デモファームでの学びがもたらす実り
農業が人びとの生活の糧になっているウガンダ共和国西部チャカⅡ難民居住地区では、食料支援の減少や気候変動の影響による食料不足が大きな課題となっています。
この課題解決へ向け、ピースウィンズが設置したデモファーム(モデル農園)を舞台に、難民と現地の農家が畑づくりや栽培技術を学ぶ農業研修を受講。

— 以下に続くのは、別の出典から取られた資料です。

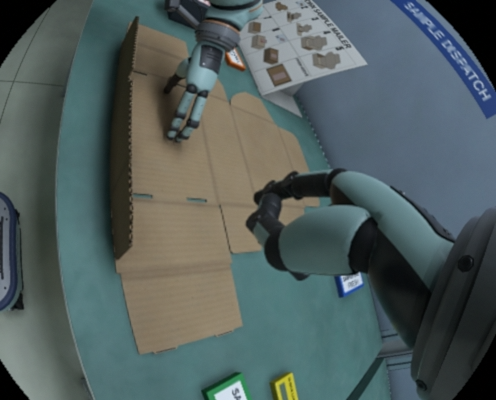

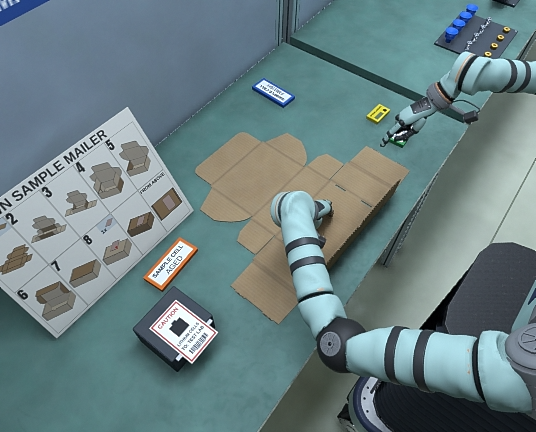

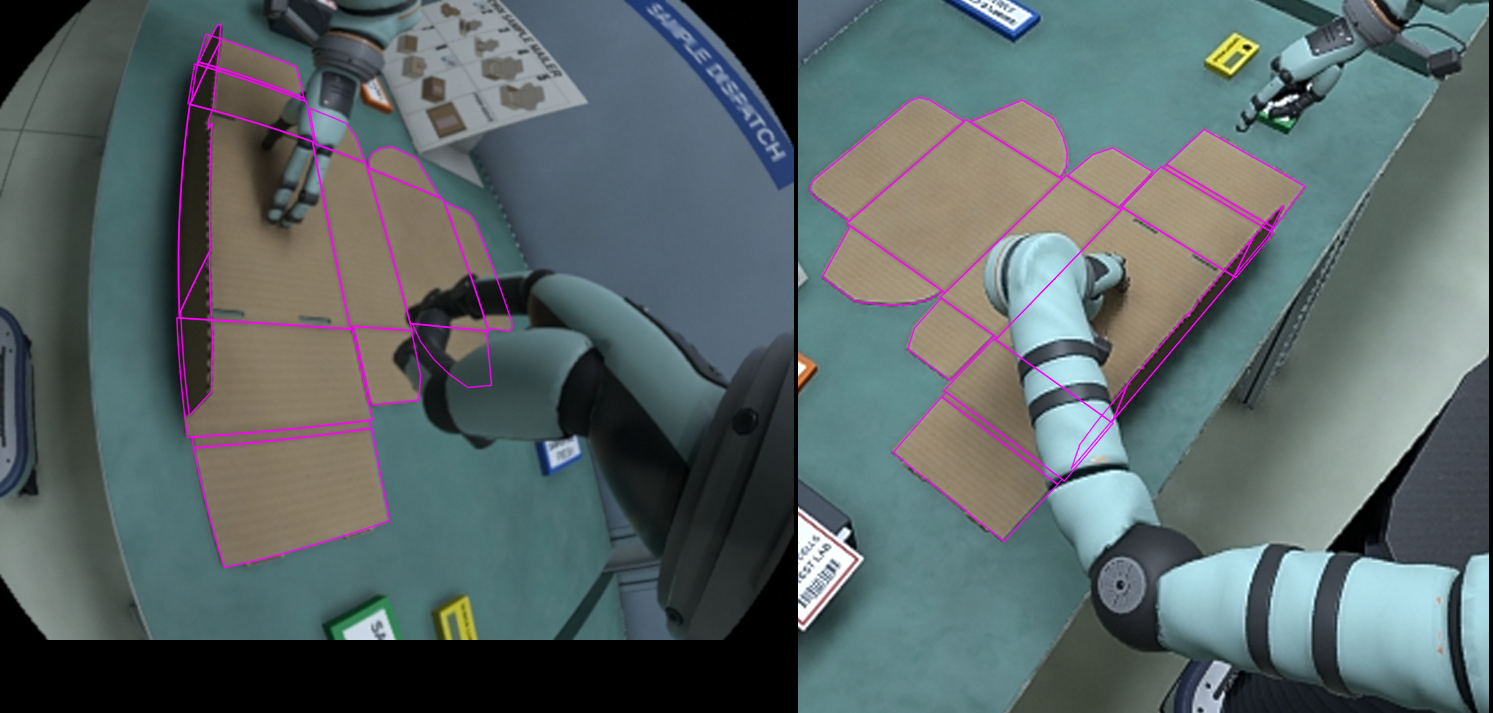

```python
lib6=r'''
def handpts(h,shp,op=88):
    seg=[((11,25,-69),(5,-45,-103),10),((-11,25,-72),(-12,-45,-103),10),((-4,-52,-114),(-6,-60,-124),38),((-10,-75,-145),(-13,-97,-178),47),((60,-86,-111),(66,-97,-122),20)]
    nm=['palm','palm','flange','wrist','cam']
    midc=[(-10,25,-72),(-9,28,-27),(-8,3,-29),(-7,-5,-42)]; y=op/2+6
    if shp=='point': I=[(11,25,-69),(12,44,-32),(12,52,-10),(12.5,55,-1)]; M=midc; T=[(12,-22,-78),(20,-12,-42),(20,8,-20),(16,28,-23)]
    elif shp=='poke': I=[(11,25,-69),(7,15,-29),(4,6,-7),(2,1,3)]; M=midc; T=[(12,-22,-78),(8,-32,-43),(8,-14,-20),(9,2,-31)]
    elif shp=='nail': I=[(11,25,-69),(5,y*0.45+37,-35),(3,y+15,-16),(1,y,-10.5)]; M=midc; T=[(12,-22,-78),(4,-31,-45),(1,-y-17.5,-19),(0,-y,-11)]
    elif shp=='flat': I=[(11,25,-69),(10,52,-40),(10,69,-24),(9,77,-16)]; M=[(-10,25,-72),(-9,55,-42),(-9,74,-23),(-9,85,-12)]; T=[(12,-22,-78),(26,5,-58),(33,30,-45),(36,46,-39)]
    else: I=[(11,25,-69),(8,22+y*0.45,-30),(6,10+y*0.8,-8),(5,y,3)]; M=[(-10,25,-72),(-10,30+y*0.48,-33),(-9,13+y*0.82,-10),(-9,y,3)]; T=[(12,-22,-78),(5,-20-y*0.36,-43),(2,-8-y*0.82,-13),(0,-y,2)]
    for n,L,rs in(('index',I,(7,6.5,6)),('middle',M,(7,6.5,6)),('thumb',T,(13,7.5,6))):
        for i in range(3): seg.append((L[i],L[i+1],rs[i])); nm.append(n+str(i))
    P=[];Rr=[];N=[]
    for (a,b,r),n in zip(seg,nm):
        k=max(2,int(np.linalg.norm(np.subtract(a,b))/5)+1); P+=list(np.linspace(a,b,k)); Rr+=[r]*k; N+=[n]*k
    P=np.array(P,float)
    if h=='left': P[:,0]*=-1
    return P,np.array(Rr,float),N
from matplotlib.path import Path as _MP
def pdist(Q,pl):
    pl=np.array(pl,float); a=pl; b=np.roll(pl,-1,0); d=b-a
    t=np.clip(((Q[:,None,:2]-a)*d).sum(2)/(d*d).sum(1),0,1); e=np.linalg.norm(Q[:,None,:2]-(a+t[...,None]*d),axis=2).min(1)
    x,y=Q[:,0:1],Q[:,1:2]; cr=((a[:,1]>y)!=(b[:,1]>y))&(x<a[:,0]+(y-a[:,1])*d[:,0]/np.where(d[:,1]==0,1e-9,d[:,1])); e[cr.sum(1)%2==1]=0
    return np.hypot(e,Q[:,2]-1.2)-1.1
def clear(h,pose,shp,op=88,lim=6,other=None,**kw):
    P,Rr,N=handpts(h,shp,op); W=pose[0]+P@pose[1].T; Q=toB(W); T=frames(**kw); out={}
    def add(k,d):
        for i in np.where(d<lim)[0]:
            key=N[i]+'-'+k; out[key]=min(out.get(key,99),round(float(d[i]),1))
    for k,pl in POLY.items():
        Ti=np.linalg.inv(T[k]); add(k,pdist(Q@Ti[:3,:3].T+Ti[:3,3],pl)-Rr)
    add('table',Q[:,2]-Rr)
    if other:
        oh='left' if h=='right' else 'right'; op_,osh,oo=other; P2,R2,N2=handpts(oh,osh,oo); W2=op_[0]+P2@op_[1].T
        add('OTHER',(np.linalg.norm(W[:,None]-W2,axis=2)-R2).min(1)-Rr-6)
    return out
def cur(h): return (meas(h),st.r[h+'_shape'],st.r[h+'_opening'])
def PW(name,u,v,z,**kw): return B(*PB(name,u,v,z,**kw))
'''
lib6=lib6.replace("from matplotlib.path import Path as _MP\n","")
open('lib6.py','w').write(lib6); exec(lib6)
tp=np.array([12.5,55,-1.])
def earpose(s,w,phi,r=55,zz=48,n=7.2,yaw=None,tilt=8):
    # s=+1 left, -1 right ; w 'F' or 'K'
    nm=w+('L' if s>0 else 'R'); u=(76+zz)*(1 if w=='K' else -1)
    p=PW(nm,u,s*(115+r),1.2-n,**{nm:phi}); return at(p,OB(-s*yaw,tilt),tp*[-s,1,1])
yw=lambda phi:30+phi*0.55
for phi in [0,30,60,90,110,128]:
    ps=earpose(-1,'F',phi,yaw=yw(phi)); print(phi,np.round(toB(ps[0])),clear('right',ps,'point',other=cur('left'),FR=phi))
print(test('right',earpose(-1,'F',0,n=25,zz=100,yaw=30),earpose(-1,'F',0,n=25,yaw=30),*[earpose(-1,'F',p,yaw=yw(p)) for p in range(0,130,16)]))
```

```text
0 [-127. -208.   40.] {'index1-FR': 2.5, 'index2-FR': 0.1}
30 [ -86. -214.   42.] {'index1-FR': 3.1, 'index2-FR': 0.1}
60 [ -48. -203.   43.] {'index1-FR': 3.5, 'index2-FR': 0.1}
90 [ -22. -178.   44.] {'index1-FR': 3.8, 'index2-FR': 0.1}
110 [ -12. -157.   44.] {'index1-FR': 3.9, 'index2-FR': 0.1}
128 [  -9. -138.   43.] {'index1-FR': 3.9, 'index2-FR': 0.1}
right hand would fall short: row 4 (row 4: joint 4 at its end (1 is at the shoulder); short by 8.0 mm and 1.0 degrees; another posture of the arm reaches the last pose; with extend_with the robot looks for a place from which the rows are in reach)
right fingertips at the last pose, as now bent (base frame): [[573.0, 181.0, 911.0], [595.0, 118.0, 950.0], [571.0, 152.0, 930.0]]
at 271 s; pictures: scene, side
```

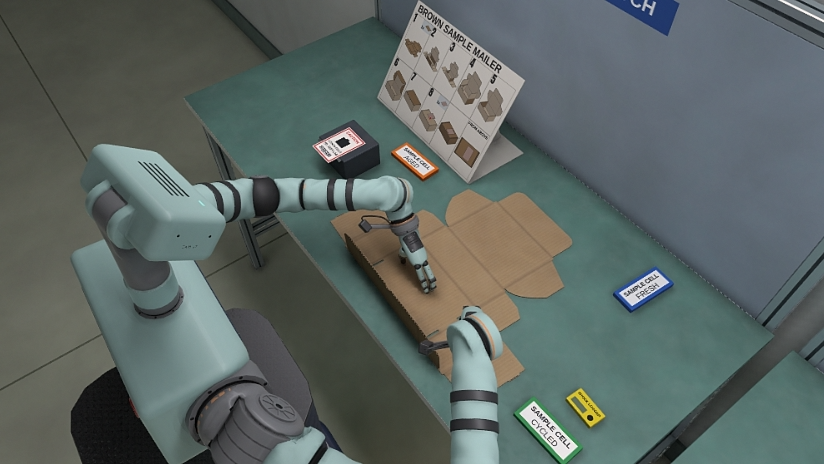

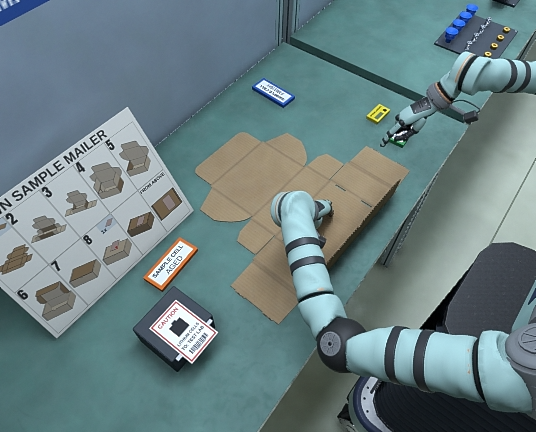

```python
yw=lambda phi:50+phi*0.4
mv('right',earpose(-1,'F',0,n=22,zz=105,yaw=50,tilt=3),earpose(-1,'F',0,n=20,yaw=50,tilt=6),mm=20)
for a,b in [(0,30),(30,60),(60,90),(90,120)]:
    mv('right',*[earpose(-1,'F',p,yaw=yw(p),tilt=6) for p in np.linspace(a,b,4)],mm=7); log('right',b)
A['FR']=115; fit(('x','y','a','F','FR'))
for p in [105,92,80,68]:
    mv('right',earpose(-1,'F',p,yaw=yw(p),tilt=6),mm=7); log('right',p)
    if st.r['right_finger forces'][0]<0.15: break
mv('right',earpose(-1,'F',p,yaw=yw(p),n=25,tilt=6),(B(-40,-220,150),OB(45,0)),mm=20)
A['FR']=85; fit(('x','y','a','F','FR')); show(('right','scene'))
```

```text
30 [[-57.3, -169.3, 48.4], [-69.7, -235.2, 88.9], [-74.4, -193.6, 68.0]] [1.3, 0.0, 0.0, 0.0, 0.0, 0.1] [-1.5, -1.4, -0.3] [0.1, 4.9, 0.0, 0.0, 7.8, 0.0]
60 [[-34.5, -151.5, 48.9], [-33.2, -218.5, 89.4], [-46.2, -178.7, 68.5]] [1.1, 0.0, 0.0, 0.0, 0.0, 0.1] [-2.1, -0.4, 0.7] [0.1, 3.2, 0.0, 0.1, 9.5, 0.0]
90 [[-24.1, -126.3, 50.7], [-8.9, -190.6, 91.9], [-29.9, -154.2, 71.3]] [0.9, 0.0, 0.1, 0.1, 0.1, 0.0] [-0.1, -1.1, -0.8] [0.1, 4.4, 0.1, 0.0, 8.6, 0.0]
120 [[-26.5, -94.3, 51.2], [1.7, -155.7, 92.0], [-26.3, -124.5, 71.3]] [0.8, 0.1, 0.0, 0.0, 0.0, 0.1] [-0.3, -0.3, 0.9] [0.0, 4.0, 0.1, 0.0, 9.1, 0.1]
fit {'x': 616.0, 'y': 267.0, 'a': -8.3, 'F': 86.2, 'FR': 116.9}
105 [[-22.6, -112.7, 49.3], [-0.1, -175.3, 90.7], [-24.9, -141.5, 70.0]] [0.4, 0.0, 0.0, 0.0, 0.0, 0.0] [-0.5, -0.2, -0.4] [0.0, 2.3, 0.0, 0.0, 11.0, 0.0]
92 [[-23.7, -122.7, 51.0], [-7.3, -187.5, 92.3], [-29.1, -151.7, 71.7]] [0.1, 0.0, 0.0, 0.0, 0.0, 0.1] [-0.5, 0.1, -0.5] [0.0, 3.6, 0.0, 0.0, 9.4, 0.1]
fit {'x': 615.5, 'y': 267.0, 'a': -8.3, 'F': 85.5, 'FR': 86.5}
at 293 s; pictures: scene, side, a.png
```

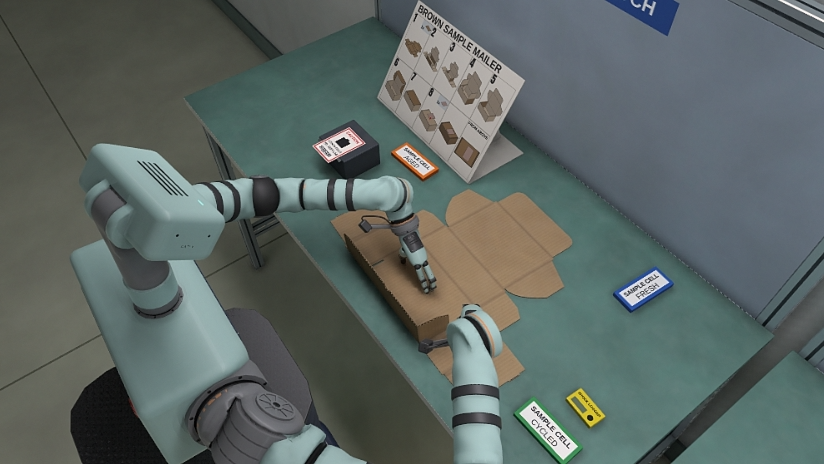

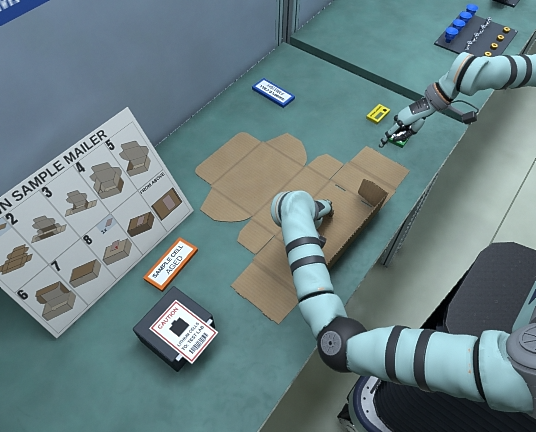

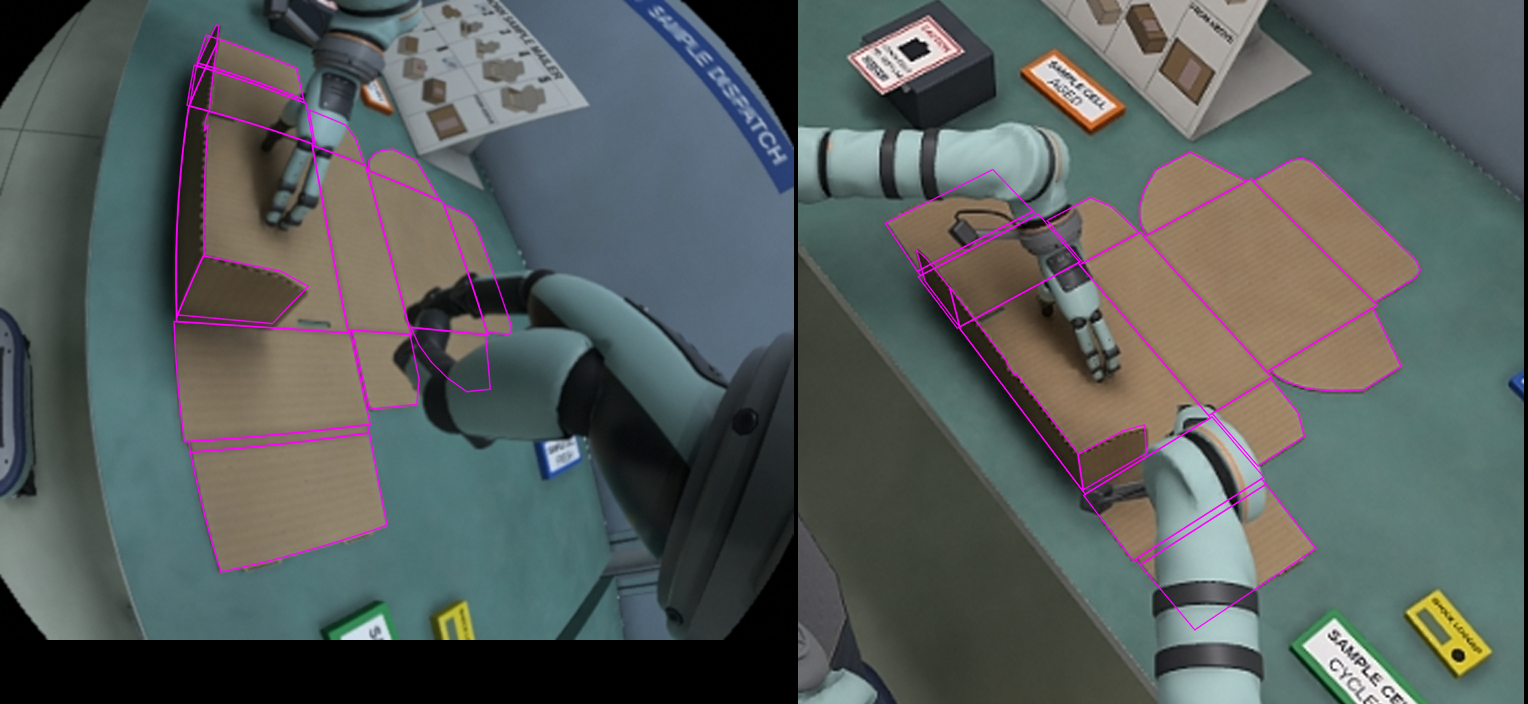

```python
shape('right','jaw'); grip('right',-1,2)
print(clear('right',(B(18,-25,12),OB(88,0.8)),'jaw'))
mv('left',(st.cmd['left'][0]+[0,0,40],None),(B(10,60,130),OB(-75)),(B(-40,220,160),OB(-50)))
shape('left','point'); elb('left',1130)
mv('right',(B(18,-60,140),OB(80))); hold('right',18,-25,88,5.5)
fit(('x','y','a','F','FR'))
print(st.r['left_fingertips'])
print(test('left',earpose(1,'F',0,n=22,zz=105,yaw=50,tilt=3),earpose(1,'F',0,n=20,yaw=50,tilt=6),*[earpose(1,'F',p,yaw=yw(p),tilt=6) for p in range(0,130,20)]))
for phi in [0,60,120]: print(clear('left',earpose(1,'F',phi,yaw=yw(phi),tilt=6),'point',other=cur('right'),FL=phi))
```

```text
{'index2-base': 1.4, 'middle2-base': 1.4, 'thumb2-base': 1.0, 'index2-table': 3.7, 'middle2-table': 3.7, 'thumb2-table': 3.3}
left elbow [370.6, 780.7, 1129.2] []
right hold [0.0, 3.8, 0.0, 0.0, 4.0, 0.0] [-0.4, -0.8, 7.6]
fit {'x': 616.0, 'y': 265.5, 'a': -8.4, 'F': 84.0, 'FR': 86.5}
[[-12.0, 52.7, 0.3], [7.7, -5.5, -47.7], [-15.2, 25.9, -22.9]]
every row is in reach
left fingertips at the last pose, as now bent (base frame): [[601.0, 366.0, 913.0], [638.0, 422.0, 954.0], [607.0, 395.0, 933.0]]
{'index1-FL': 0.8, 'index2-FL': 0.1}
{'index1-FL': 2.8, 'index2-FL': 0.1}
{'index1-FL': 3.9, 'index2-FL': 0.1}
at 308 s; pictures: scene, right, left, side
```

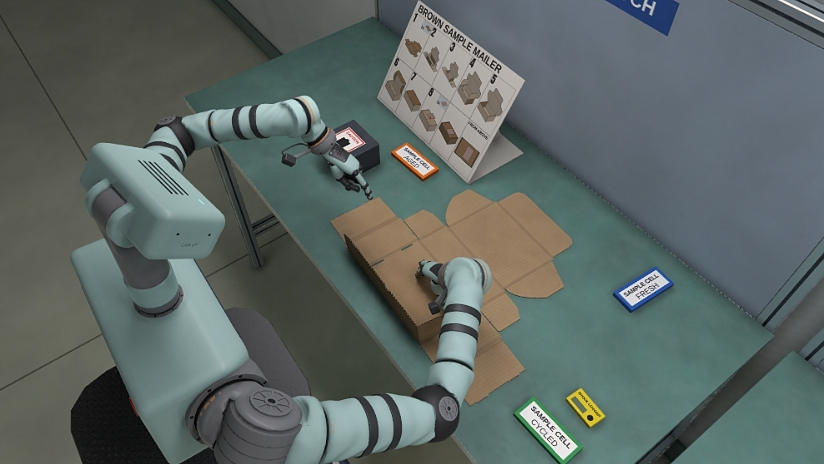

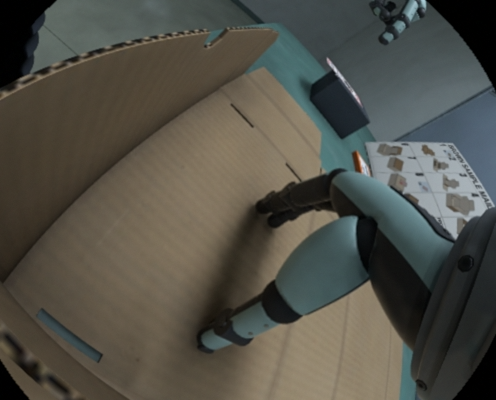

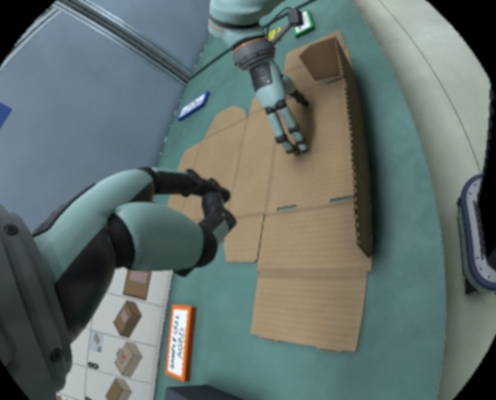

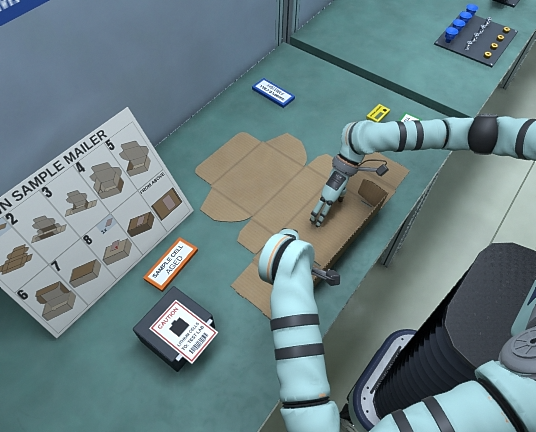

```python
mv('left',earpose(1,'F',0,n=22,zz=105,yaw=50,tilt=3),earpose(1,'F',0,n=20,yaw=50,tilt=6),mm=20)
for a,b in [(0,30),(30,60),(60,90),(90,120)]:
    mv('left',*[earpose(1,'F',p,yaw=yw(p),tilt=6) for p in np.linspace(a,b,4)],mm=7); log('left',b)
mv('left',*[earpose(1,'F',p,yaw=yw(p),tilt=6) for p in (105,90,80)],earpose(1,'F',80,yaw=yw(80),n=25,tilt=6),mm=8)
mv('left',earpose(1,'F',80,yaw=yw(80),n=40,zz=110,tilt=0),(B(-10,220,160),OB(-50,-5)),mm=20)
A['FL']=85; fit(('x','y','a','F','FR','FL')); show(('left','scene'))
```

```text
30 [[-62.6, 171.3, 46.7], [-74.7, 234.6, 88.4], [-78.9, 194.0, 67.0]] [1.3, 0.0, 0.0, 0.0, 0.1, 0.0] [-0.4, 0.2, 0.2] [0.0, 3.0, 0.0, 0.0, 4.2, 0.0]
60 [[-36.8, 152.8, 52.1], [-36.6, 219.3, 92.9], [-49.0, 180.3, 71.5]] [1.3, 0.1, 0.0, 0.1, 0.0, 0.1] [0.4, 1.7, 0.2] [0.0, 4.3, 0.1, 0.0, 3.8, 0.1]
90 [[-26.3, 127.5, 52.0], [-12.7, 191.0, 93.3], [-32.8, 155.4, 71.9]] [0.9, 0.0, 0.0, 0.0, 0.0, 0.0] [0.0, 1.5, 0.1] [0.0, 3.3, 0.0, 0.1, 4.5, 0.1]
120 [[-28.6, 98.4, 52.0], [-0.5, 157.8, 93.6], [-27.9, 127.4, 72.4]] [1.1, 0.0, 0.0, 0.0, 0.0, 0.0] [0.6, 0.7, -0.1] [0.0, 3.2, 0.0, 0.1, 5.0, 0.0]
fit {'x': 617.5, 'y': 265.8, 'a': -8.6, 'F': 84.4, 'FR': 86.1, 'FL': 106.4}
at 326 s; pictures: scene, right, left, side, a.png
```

2024年10月から2025年1月にかけて初めての収穫期を迎え、研修受講者たちはデモファームの世話を続ける傍ら、収穫した野菜を市場などで販売しました。そして3月末、15名が研修を修了しました。

この研修後、修了生たちは、研修で得た知識や技術を自宅での畑作業にも取り入れ、少しずつ、研修の成果や生活の変化を実感し始めています。自宅に広大な畑を持つウガンダ出身のフェデレシさんも、そのひとりです。
「以前から見聞きしたことがあった農法ですが、デモファームでの研修を通してようやくやり方を理解でき、今シーズンは(自分の畑で)実践することができました」
6月、スタッフが訪問すると、息子たちと維持管理しているという畑を案内してくれました。
「それから、トマトはまだ若いうちからのマルチングが質の向上や収穫量の増加につながると分かったので、自分の畑でもやってみるつもりです」
マルチングとは、土壌の水分を保ち、病害虫を予防するなどの目的で、乾燥させた植物で土の表面を覆うことを指します。今後の計画を話すフェデレシさんの傍らには、すでにマルチングのための干し草が束になって用意されていました。


研修を通じて、野菜を育てることが収入につながることを知ったと話すコンゴ民主共和国出身の難民、ジャクソンさん。これまで自身の畑で育てる野菜は自家消費用の少量のみで、畑の大部分で穀物を育て、それを売ったお金で必要な野菜を買っていたといいます。
昨シーズンからは畑の土地面積のうち約半分を野菜栽培に充て、「野菜を育てるメリットを妻にも納得してもらうために、少しずつ試しています」と笑います。

そうして今回収穫した野菜から得たお金は、貯金のほか、子どもたちの学費、医療費、食料品、衣服など家族のための最低限の必需品に使うことができたとの嬉しい報告も。さらに「近頃は近所の人びとから農業知識に関する質問を受けることもある」そうで、研修で培った知識と技術を力にリーダーシップを発揮しています。なんとジャクソンさんがリーダーを務める農家グループでは少額ずつお金を出し合って養鶏も始め、収入源の多様化も実現させました。
デモファームでの学びは、着々と、研修修了生たち自身の生活、そしてコミュニティに変化を導いています。2025年3月末からは、ジャクソンさんたち修了生が講師役となって周辺の農家を対象に研修を行う新たな事業を開始しました。これにより、各々の生活の安定化に取り組むとともに、難民と現地の農家が技術の教え合いを通して協力体制をはぐくみ、社会の安定化も目指します。

※本事業は、外務省の日本NGO連携無償資金協力による助成、ならびにみなさまからの温かいご支援により実施しています。今後ともウガンダでの事業へのお力添えのほど、よろしくお願いいたします。